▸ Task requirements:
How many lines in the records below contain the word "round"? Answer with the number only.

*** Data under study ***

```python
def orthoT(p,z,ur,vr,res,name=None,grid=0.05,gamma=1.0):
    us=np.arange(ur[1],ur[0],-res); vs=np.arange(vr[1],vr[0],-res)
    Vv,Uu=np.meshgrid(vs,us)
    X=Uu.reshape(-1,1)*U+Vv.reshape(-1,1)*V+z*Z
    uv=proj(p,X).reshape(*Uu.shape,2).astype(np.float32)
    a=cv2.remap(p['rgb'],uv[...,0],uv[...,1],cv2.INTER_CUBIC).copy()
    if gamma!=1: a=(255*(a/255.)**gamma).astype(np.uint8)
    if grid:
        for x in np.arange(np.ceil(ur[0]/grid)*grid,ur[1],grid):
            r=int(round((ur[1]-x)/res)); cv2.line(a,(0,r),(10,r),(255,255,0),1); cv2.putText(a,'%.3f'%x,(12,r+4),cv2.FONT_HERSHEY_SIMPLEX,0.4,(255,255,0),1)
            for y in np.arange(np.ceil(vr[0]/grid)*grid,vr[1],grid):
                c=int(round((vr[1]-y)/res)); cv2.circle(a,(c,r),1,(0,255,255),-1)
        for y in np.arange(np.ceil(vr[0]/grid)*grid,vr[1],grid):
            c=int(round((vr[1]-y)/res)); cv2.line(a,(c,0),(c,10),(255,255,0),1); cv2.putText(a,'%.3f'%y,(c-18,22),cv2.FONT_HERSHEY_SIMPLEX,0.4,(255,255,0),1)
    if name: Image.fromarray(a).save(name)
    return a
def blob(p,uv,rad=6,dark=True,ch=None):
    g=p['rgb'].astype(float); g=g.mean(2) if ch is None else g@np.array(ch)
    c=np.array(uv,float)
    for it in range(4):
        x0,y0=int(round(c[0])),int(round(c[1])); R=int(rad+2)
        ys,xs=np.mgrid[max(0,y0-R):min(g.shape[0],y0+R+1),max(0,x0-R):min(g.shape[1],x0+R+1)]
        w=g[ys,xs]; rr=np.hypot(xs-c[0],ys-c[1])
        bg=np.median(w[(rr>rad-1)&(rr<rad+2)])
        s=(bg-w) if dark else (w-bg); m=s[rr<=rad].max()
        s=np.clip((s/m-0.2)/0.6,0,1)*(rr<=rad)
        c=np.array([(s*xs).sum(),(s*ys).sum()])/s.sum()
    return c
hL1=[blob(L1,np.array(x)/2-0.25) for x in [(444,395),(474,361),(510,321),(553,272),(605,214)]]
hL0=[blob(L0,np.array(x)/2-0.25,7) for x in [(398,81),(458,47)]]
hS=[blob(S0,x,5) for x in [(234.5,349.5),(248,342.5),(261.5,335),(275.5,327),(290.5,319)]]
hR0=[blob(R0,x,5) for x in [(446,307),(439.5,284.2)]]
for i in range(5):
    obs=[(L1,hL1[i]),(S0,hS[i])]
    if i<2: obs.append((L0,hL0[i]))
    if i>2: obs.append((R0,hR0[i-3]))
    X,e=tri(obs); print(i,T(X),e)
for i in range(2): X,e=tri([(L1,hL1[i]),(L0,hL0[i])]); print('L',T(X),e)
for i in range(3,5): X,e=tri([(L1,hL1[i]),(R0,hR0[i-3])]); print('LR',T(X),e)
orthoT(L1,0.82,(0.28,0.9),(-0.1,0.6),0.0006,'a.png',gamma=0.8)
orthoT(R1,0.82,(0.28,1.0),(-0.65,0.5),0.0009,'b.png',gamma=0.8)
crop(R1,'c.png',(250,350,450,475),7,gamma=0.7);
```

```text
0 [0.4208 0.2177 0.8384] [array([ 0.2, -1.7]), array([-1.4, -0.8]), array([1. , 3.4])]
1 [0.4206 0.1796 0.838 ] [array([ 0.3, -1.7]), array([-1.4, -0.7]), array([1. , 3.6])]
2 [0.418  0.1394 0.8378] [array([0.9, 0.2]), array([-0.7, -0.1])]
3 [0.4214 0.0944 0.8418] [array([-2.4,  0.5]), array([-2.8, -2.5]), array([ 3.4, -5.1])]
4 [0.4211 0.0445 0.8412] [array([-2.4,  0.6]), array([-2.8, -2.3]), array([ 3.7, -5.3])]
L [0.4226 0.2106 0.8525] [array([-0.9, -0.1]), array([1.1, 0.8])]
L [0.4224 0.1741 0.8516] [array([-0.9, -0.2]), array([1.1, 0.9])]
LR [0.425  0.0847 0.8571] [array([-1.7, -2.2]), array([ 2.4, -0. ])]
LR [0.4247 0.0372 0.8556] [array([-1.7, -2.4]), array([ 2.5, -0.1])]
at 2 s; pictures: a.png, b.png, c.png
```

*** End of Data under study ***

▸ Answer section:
4